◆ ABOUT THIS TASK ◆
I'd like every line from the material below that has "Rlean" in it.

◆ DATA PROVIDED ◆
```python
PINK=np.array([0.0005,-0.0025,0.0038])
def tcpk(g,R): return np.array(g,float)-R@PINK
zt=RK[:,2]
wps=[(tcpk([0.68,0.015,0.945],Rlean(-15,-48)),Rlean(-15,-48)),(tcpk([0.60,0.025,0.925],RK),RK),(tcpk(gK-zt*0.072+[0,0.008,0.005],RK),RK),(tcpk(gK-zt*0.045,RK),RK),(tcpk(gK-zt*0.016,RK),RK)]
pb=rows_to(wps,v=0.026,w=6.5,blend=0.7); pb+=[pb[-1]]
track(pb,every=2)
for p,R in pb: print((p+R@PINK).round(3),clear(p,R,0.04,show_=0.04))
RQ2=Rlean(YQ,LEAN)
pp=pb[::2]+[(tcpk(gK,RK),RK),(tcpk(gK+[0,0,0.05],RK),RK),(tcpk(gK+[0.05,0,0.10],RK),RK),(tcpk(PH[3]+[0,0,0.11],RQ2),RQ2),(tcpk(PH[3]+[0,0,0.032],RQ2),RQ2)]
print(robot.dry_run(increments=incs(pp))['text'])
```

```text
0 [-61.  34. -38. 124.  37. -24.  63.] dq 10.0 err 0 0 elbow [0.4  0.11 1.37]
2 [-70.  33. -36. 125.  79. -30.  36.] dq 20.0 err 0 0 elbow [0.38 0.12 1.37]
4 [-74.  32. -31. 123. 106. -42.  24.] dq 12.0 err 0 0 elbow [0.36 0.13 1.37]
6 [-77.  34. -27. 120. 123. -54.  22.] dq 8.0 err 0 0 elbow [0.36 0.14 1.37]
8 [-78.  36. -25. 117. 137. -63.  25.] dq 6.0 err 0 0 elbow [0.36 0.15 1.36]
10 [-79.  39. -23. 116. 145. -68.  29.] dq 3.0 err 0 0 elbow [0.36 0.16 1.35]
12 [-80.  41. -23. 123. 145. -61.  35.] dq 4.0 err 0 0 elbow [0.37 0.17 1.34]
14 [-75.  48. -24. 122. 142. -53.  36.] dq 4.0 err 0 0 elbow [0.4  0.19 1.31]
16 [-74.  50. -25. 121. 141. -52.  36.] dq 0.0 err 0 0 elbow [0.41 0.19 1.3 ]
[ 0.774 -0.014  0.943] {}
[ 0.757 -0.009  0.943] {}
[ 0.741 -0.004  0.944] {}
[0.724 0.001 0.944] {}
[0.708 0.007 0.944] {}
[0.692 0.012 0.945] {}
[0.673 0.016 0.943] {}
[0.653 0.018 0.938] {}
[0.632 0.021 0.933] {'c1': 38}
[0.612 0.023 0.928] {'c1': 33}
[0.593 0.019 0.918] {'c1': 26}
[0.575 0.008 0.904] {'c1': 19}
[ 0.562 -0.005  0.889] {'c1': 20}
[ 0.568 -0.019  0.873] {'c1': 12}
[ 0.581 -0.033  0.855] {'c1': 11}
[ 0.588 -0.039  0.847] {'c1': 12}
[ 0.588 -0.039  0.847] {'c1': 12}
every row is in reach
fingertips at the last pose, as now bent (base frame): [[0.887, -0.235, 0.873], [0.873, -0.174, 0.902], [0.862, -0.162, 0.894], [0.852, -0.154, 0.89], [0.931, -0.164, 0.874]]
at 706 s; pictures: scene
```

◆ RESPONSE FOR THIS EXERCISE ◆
wps=[(tcpk([0.68,0.015,0.945],Rlean(-15,-48)),Rlean(-15,-48)),(tcpk([0.60,0.025,0.925],RK),RK),(tcpk(gK-zt*0.072+[0,0.008,0.005],RK),RK),(tcpk(gK-zt*0.045,RK),RK),(tcpk(gK-zt*0.016,RK),RK)]
RQ2=Rlean(YQ,LEAN)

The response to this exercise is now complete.